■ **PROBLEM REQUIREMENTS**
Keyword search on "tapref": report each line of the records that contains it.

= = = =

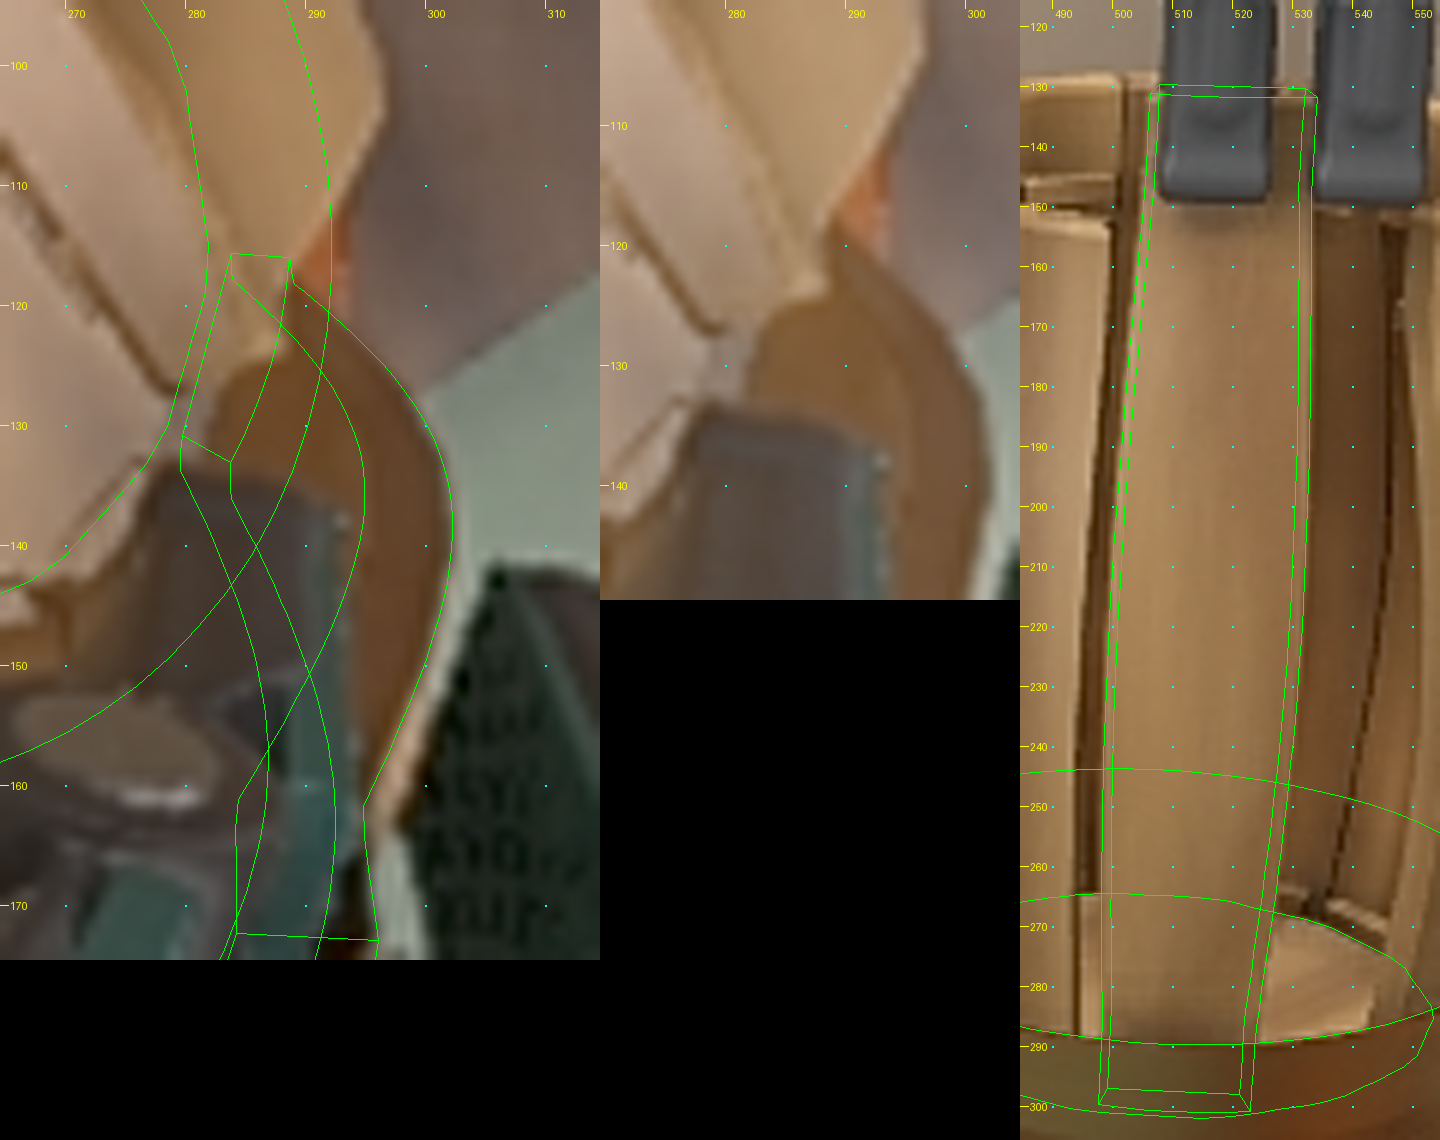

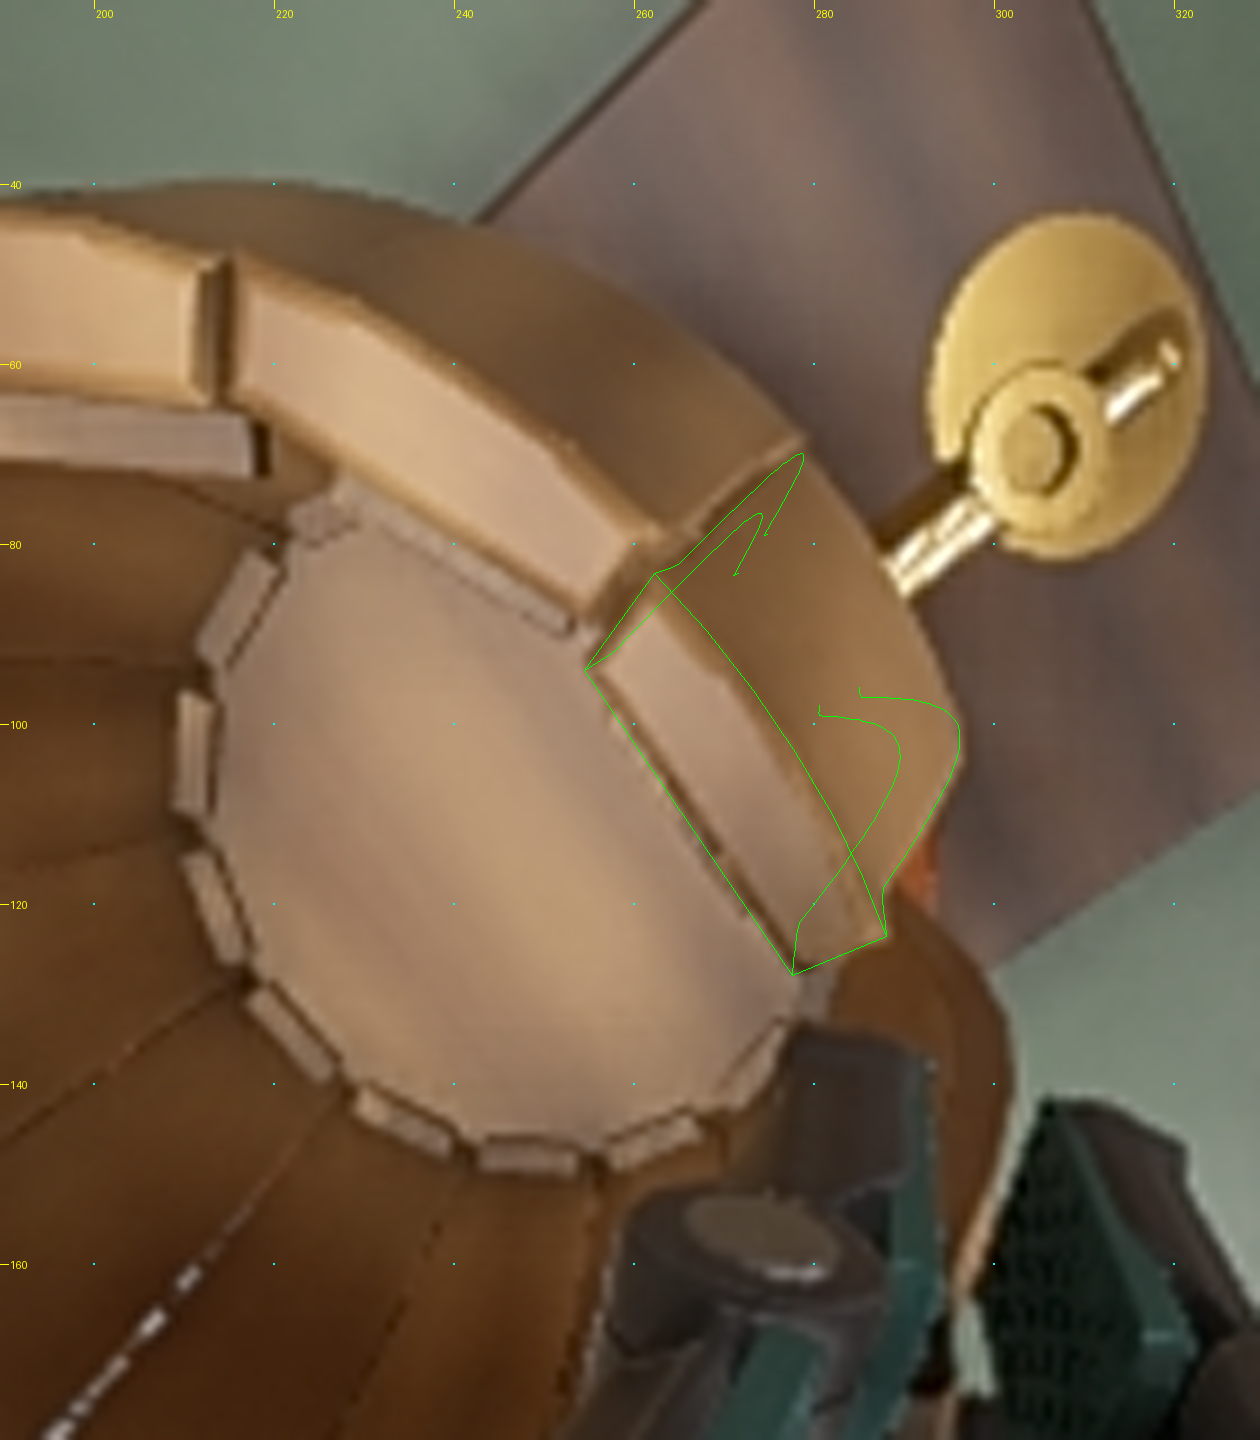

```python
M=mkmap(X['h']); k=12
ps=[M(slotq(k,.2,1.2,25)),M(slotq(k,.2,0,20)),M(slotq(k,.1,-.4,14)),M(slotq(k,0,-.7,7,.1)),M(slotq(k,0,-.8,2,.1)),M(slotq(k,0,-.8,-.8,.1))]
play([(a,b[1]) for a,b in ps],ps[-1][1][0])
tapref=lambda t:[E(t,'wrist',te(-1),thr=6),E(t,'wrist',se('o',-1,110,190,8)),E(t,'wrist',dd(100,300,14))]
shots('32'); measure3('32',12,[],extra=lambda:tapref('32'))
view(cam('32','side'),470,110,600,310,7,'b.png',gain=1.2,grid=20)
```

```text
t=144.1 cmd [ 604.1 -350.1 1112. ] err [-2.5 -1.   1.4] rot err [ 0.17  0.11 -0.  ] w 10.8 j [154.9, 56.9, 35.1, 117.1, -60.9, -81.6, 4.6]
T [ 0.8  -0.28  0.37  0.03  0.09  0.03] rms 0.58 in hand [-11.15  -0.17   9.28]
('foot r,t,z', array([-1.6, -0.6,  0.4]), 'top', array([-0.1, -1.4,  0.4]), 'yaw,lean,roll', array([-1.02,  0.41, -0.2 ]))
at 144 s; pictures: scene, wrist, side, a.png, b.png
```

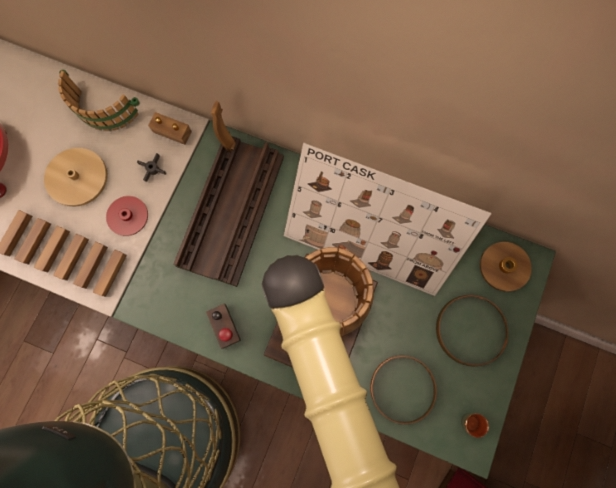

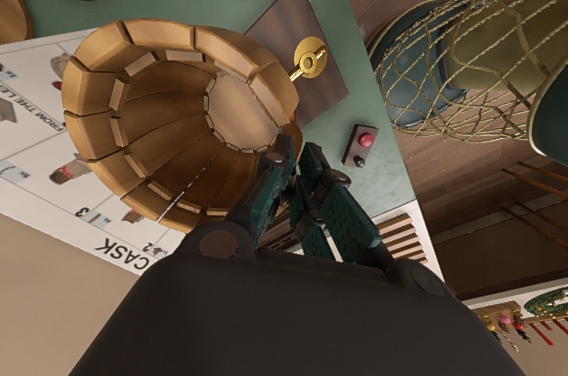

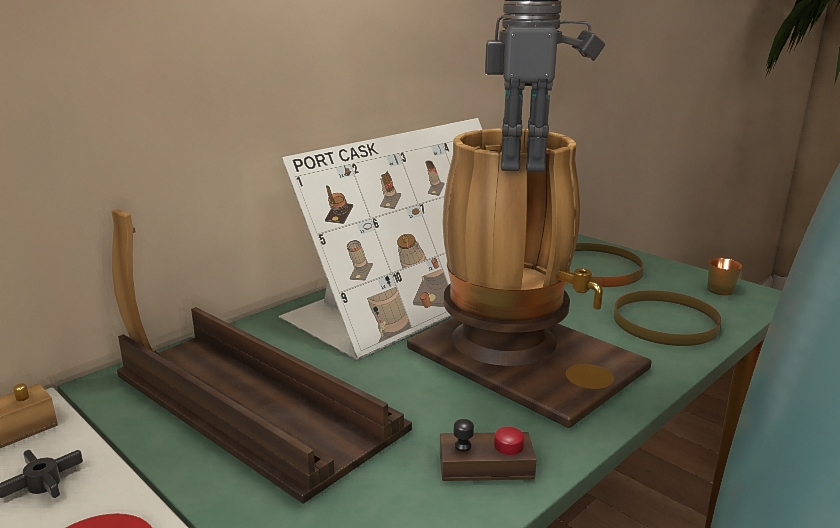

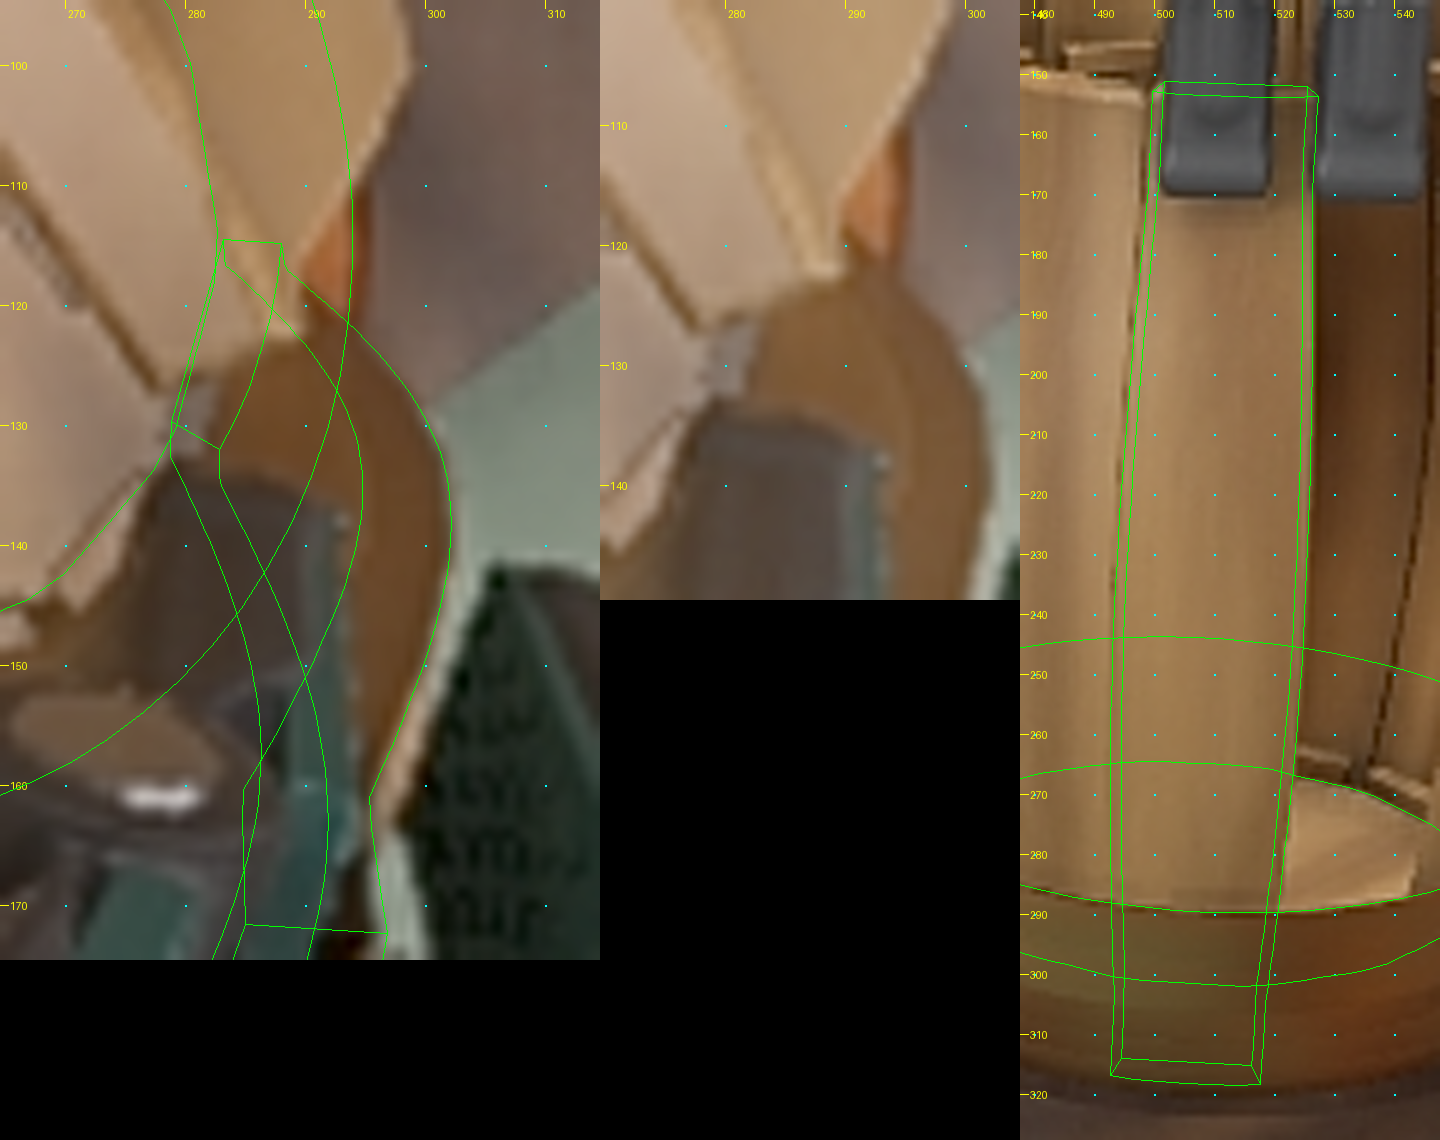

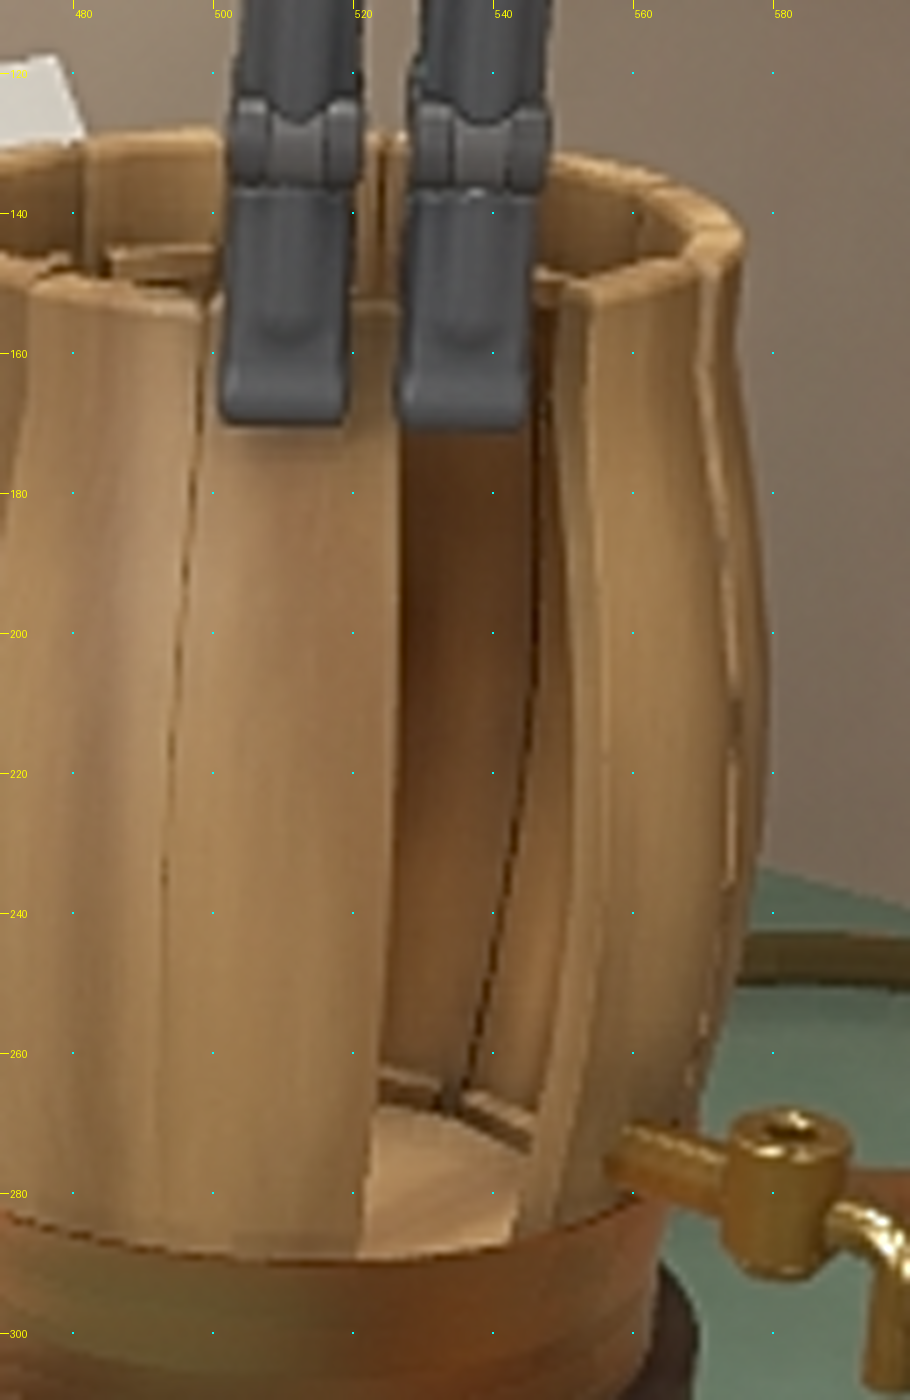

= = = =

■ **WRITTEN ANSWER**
tapref=lambda t:[E(t,'wrist',te(-1),thr=6),E(t,'wrist',se('o',-1,110,190,8)),E(t,'wrist',dd(100,300,14))]
shots('32'); measure3('32',12,[],extra=lambda:tapref('32'))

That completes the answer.